The McMullen domain: Satellite Mandelbrot sets and Sierpinski holes

In this paper we describe some features of the parameter planes for the families of rational maps given by $F_\lambda(z) = z^n + \lambda/z^n$ where $n \geq 3, \lambda \in \mathbb{C}$. We assume $n \geq 3$ since, in this case, there is a McMullen domain surrounding the origin in the $\lambda$-plane. This is a region where the corresponding Julia sets are Cantor sets of concentric simple closed curves.

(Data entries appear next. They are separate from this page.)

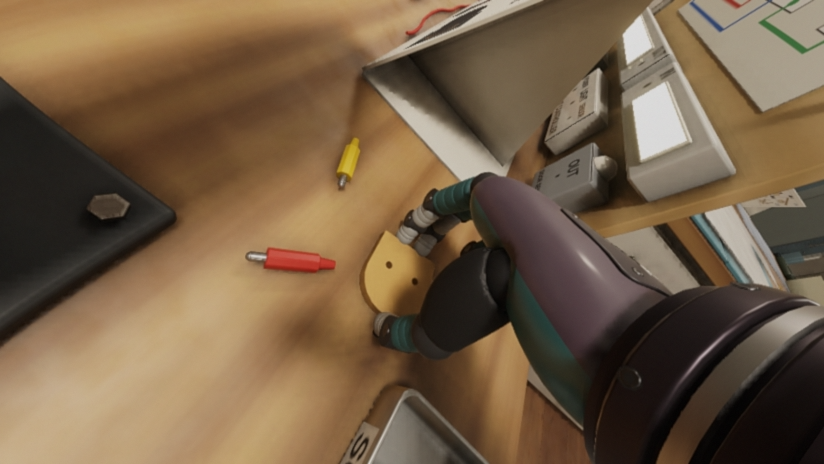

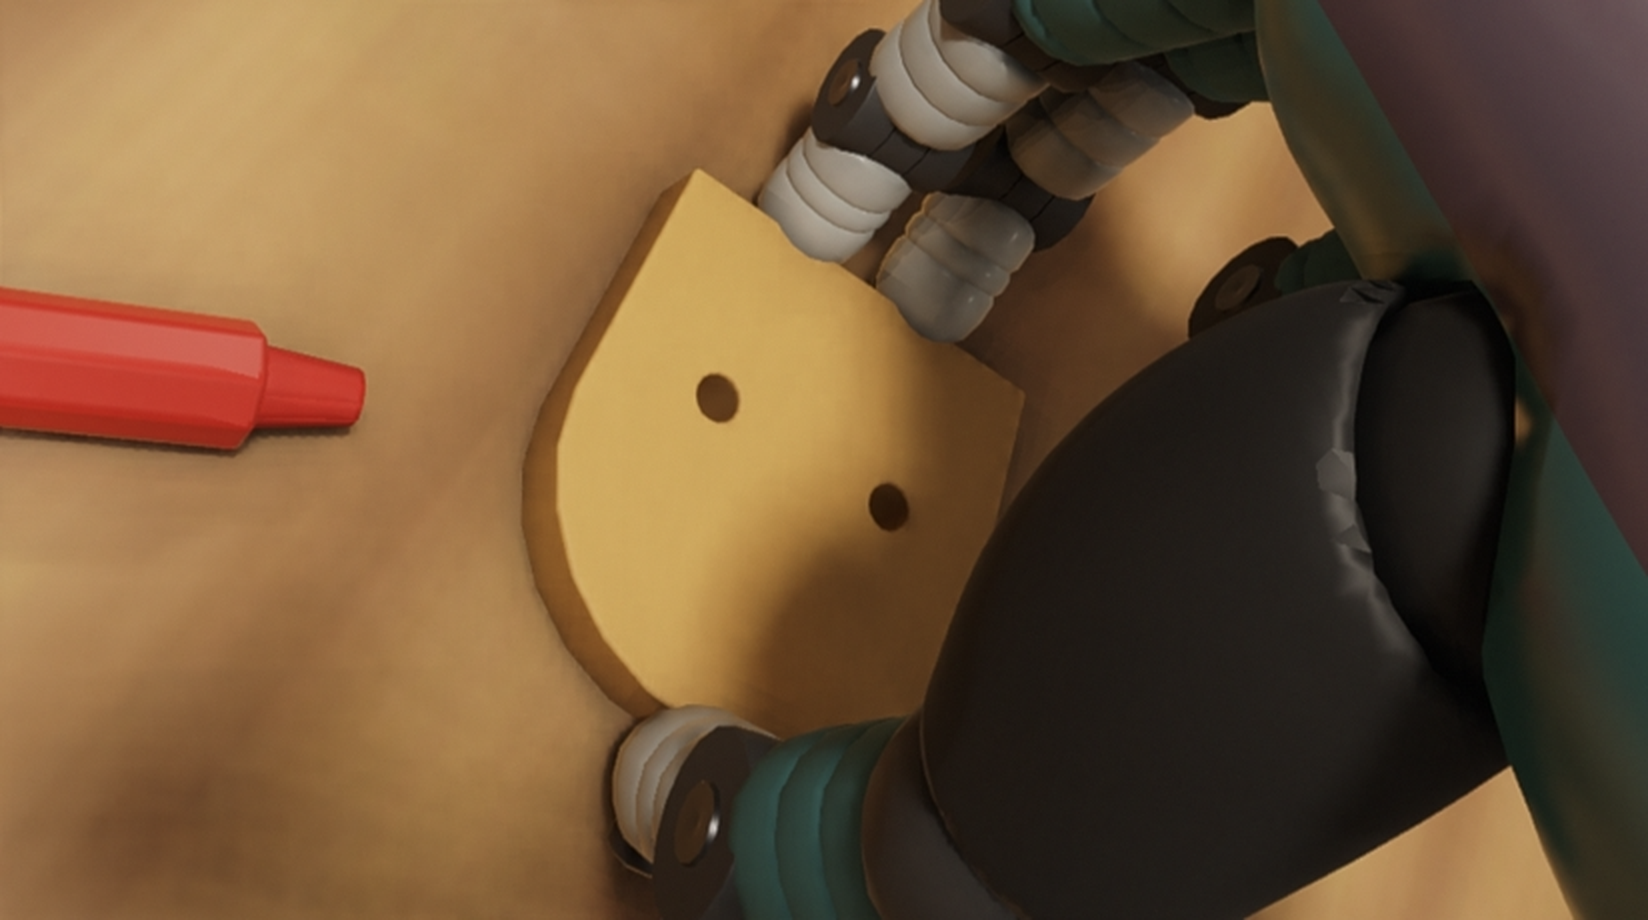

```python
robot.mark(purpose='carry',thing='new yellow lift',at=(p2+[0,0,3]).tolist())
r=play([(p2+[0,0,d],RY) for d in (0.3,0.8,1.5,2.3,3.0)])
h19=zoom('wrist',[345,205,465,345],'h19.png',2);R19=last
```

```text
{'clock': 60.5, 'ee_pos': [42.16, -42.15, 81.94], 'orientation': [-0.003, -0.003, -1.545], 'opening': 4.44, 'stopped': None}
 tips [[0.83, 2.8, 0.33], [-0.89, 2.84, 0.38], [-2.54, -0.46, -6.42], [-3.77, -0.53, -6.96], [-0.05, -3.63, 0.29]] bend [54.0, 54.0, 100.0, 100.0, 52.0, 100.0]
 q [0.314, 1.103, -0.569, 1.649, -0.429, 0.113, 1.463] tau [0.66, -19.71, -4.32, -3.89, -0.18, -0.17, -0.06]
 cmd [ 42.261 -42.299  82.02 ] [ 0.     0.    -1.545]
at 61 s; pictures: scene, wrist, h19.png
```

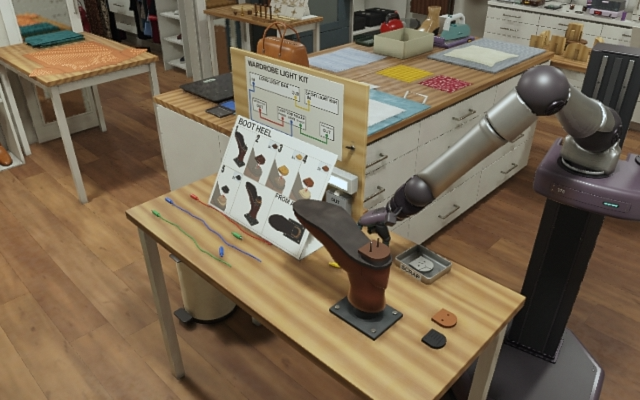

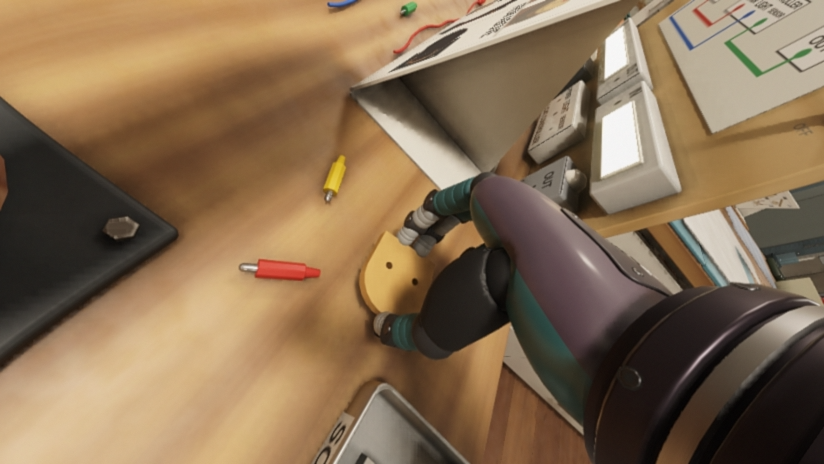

We prove here that the McMullen domain in the parameter plane is surrounded by infinitely many simple closed curves ${\mathcal S}^k$ for $k = 1,2,\ldots$ having the property that:

1. Each curve ${\mathcal S}^k$ surrounds the McMullen domain as well as ${\mathcal S}^{k+1}$, and the ${\mathcal S}^k$ accumulate on the boundary of the McMullen domain as $k \rightarrow \infty$.
2. The curve ${\mathcal S}^k$ meets the centers of $\tau_k^n$ Sierpinski holes, each with escape time $k+2$ where
   $\tau_{k}^n = (n-2) n^{k-1} + 1.$

3. The curve ${\mathcal S}^k$ also passes through $\tau_k^n$ parameter values which are centers of the main cardioids of baby Mandelbrot sets with base period $k$.